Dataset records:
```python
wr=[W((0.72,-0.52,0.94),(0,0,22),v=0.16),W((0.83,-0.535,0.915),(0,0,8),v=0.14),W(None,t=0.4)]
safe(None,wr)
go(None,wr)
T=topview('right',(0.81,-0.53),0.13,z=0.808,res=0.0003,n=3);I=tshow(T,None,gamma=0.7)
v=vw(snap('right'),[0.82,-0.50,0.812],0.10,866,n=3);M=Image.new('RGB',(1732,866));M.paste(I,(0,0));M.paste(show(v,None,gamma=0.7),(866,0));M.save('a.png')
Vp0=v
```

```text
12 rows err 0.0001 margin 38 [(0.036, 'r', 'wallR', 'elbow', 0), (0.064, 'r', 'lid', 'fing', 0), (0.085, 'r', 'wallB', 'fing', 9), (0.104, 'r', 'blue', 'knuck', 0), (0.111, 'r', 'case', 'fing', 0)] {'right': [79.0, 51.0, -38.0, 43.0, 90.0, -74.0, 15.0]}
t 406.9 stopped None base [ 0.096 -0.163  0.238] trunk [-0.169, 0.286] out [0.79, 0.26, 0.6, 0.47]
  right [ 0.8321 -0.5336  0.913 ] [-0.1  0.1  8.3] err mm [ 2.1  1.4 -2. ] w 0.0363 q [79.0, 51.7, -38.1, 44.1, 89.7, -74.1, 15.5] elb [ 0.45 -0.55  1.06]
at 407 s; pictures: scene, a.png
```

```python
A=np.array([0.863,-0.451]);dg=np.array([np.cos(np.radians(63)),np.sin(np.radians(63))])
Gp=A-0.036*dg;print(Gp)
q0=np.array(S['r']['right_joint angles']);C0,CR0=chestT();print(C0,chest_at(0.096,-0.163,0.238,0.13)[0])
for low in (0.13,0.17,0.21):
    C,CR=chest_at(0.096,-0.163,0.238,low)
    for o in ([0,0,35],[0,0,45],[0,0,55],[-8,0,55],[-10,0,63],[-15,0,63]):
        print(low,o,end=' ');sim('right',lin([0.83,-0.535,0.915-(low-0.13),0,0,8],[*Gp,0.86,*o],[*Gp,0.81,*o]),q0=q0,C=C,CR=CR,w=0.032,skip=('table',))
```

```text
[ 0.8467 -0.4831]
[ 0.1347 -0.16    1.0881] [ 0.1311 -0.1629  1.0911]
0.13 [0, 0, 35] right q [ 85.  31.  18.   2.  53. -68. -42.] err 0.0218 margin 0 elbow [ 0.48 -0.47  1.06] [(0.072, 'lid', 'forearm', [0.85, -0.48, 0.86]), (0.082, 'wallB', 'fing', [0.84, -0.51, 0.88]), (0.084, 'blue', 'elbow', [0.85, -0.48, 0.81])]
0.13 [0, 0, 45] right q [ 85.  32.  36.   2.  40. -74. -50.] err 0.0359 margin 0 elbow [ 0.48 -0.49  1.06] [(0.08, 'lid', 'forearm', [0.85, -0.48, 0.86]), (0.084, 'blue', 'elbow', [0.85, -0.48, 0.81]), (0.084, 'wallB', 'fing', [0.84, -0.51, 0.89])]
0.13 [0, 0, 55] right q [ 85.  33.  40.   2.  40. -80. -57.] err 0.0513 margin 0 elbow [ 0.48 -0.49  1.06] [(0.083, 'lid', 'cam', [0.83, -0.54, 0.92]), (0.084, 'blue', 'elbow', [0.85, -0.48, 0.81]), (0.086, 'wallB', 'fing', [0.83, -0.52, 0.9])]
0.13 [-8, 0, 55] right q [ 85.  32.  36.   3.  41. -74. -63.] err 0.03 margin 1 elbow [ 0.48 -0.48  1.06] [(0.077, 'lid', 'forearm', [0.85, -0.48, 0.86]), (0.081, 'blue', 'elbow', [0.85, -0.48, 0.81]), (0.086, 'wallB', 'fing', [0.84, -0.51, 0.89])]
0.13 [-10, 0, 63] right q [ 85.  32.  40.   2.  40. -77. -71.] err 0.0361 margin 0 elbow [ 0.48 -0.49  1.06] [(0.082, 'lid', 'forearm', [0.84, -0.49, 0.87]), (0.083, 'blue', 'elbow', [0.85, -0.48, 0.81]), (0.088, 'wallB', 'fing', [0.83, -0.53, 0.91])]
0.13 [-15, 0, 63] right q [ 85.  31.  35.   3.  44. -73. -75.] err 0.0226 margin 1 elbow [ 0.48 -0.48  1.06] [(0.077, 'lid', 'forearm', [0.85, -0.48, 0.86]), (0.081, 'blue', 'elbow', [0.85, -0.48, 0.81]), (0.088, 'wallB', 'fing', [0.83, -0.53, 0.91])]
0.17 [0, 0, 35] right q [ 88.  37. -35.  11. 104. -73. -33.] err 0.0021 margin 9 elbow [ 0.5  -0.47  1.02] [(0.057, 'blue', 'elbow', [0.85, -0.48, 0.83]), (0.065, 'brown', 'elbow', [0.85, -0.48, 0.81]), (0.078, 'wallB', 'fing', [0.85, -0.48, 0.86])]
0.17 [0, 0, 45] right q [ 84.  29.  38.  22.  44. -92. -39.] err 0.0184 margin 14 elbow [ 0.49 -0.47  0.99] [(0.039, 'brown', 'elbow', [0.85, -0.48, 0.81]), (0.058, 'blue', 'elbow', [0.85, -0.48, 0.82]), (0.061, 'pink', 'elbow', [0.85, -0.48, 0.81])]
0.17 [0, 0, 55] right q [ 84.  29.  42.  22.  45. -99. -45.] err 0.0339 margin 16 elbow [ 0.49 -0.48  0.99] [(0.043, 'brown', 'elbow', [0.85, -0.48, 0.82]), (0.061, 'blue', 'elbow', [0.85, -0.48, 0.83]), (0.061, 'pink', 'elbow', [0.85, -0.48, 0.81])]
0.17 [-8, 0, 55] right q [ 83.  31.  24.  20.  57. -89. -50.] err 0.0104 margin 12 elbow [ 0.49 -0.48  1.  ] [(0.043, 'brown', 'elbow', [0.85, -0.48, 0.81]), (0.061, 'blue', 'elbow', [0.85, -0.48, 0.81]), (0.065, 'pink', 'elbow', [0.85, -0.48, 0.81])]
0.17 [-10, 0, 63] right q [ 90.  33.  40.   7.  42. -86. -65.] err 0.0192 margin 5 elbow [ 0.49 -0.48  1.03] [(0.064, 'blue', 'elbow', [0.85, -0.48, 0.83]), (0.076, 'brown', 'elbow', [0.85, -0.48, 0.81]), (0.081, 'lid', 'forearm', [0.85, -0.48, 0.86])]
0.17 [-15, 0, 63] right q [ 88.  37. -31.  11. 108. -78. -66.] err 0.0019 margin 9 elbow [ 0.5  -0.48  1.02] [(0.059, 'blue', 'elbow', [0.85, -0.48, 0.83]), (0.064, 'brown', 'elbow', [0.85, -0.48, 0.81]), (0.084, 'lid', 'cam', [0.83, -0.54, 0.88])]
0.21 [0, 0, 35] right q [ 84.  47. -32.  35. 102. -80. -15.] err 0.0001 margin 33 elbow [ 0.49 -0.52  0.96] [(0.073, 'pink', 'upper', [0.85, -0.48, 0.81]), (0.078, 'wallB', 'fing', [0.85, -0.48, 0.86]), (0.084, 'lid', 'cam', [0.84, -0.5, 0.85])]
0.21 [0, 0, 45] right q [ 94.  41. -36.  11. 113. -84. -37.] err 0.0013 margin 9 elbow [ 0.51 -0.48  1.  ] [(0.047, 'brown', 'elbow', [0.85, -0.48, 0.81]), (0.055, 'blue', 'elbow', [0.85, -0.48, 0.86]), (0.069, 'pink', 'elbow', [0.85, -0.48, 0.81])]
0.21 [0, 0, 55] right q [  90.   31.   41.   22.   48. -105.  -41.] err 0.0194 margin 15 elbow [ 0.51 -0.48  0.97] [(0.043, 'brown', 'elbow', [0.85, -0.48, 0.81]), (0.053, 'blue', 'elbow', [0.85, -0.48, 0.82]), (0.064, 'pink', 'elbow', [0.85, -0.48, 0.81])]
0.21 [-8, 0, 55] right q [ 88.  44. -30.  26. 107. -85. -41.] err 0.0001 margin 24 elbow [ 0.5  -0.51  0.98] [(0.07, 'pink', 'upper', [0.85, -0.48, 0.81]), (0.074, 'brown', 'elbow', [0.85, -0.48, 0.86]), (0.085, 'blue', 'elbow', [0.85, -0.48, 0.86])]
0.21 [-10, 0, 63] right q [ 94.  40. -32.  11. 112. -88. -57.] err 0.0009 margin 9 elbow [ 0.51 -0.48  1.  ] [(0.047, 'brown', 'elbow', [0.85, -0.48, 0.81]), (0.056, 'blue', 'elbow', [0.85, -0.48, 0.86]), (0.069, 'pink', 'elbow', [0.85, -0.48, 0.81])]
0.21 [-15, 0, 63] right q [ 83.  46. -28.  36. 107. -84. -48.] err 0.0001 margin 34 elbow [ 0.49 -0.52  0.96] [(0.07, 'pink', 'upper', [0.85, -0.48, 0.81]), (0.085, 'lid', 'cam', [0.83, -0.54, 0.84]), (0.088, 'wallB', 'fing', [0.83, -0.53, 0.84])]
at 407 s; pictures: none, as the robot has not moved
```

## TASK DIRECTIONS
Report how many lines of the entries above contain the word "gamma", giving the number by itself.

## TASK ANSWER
2